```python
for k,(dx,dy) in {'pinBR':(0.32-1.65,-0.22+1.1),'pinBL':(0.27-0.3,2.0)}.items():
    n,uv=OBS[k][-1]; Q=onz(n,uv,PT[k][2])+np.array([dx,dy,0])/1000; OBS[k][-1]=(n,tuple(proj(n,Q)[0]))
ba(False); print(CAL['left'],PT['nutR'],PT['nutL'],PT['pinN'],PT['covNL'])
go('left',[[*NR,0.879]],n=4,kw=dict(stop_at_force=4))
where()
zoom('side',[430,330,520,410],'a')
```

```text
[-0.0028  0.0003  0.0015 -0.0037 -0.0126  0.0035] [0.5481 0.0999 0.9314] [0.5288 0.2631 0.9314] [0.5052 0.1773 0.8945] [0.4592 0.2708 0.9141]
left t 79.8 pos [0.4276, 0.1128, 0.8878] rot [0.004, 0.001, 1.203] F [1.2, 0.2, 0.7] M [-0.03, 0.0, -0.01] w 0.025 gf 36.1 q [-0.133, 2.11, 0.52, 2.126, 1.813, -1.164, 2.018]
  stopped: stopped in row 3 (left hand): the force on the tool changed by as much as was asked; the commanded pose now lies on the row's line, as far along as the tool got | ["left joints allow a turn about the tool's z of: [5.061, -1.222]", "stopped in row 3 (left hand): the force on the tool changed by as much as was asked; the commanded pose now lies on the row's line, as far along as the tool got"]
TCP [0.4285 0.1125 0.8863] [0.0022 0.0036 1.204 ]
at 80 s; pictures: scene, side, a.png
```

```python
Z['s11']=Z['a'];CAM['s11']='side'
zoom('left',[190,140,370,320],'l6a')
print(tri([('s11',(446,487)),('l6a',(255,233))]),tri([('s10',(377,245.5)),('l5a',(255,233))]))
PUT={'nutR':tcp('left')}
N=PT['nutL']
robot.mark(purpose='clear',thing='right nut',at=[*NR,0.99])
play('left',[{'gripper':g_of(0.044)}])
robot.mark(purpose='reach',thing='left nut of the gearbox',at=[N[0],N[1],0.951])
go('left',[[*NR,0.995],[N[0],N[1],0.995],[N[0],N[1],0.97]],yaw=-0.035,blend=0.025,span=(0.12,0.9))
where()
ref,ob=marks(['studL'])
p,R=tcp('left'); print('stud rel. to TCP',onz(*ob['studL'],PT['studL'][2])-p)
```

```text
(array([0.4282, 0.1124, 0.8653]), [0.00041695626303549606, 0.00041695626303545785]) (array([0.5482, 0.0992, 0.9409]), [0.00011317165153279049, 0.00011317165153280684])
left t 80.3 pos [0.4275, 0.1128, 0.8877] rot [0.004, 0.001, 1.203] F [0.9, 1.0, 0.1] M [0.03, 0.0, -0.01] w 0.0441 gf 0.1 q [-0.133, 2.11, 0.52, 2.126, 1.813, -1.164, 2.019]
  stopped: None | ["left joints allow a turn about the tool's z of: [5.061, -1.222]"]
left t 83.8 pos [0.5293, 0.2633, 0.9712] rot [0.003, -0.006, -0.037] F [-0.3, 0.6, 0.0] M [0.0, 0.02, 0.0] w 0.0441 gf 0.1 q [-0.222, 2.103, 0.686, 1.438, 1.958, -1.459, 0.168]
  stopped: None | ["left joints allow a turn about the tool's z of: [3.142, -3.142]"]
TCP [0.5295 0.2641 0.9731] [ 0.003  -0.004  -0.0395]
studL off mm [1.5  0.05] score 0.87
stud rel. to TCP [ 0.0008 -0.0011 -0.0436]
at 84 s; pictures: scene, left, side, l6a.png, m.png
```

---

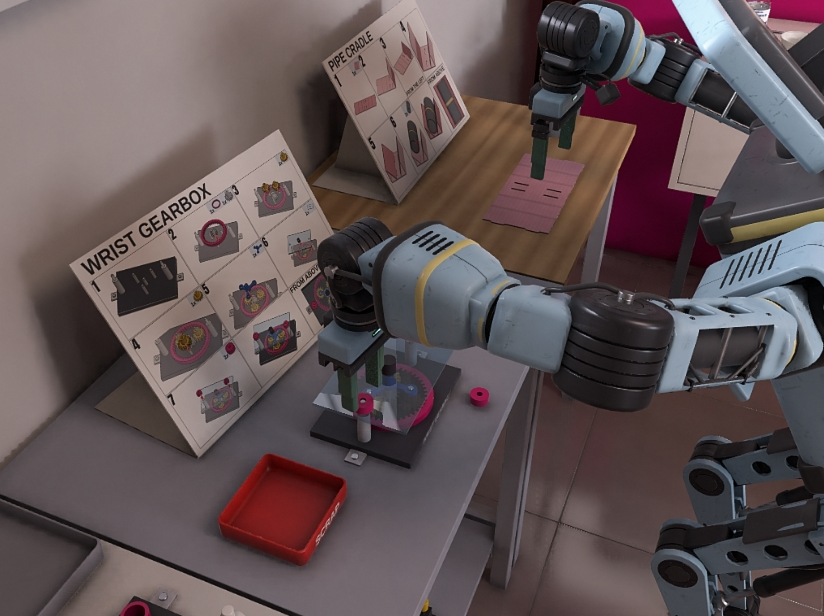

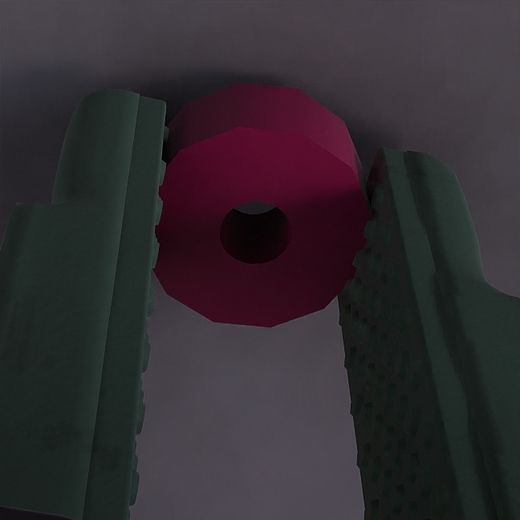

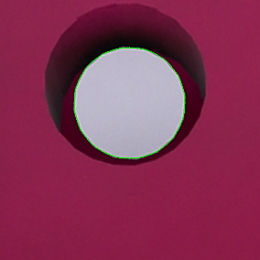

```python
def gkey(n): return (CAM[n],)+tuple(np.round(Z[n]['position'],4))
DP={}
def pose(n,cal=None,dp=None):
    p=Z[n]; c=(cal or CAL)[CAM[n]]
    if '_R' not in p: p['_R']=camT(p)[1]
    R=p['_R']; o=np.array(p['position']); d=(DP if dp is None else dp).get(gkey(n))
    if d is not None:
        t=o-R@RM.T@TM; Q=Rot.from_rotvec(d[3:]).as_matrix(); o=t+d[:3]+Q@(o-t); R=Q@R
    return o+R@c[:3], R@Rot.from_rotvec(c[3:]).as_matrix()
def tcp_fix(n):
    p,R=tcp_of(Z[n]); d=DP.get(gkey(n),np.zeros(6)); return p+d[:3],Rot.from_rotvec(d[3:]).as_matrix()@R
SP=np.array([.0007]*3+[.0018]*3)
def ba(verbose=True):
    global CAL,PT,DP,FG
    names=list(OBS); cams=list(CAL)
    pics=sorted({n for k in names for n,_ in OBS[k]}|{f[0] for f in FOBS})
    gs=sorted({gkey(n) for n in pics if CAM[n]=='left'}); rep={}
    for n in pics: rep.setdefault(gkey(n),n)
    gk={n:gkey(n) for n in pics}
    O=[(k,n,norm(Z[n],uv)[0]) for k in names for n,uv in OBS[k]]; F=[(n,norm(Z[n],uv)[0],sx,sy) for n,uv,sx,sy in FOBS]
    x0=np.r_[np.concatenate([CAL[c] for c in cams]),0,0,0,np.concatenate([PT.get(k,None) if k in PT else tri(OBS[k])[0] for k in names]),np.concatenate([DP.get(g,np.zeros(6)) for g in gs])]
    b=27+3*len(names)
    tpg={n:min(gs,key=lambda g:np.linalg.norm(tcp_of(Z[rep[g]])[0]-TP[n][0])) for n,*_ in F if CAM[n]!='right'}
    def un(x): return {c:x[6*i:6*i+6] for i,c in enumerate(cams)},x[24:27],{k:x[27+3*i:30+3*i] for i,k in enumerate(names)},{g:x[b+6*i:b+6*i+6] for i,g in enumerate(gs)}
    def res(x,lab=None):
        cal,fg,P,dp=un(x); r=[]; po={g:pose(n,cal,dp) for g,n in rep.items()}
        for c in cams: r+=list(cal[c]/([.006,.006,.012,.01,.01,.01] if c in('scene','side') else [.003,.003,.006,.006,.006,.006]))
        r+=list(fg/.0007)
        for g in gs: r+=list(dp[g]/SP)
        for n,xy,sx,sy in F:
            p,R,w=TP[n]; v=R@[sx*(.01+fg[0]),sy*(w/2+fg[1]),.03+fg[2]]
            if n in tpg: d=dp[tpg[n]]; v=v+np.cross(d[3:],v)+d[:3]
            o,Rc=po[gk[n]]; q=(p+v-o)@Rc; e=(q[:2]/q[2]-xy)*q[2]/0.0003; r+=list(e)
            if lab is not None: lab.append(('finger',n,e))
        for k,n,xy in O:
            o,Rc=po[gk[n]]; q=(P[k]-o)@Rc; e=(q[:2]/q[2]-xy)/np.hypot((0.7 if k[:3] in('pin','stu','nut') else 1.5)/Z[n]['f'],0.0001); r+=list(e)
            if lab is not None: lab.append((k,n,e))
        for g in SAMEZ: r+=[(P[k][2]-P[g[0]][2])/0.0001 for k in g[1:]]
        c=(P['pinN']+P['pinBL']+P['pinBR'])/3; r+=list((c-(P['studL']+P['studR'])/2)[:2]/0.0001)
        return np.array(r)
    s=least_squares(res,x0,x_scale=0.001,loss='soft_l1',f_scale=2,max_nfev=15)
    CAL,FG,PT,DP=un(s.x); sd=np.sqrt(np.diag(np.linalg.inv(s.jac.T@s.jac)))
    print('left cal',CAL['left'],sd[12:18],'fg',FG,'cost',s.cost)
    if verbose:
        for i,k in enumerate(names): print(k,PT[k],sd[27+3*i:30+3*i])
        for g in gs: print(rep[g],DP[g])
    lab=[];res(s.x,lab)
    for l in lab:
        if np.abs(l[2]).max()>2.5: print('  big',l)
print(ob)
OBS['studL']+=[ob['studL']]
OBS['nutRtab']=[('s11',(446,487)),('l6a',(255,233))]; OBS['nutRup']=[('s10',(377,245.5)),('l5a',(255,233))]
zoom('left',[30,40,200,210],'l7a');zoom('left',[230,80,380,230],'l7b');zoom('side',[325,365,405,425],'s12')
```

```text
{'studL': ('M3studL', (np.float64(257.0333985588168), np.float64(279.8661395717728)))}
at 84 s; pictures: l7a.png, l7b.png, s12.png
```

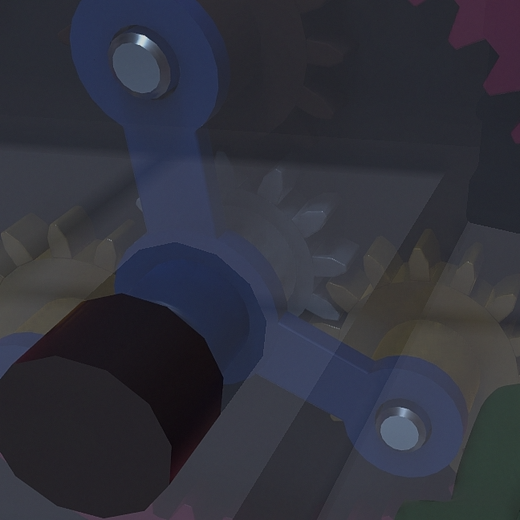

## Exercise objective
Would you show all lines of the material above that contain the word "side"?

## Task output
zoom('side',[430,330,520,410],'a')
at 80 s; pictures: scene, side, a.png
Z['s11']=Z['a'];CAM['s11']='side'
at 84 s; pictures: scene, left, side, l6a.png, m.png
        for c in cams: r+=list(cal[c]/([.006,.006,.012,.01,.01,.01] if c in('scene','side') else [.003,.003,.006,.006,.006,.006]))
zoom('left',[30,40,200,210],'l7a');zoom('left',[230,80,380,230],'l7b');zoom('side',[325,365,405,425],'s12')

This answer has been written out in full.